Author(s): Tatsuaki Nakato; Keiichi Toda; Robert Ettema
Keywords: No Keywords
Abstract: A difficulty commonly encountered in winter-time management of navigation lock-and-dam installations is unwanted ice growth. Ice collars generally form along lockwalls and miter gates, and create a variety of problems for lock operation, such as difficulty in operating miter gates, reduction in the effective lock width, interference with vessel passage, etc. Typically, ice collars have had to be mechanically removed by means of such devices as chainsaw cutters, backhoe scrapers, pike poles, high-pressure water and steam jets, etc. A promising means of controlling, even preventing, ice growth along lockwalls is by embedded heaters. However, no thermal analysis has been reported on power requirements for ice control by means of heaters embedded in concrete walls.
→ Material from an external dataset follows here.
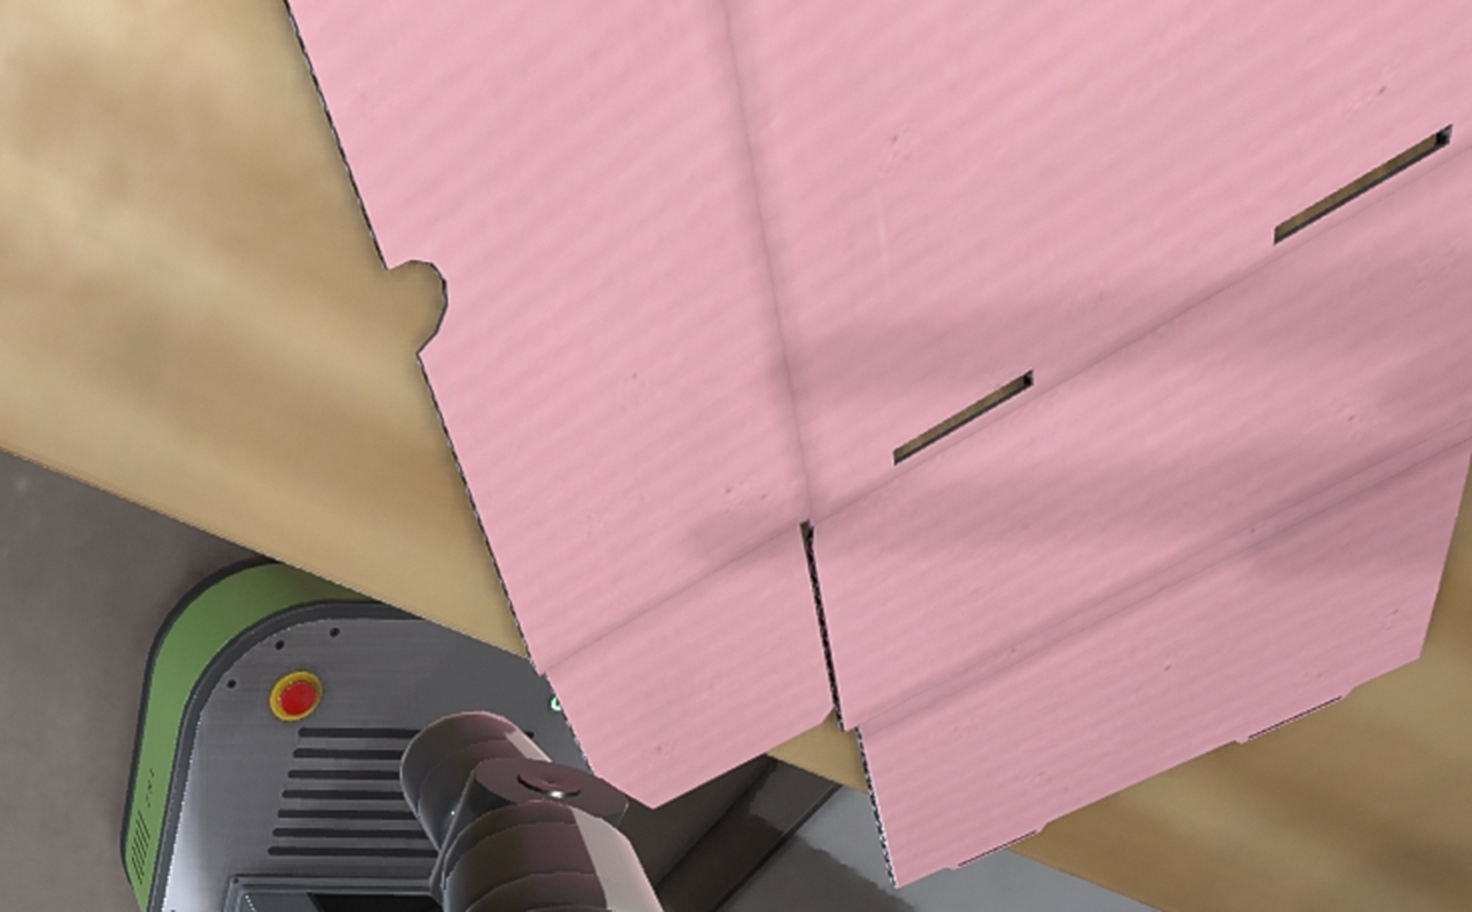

The investigation reported herein was focused on mathematically analyzing thermal character! sties of various configurations of heat sources placed in concrete lockwalls. The configurations analyzed include: a continuous planar heat source, a line heat source, and a rectangular boundary containing two line heat sources. For each configuration, analytical solutions were obtained for temporal distributions of temperature within the concrete boundary, temporal rate of heat transfer at the lockwall surface, and accumulated total heat expended after prescribed times of application. Although each analysis employed simplified, idealized boundary conditions, the results were found to provide useful engineering information on heating requirements for lockwalls in controlling ice growth.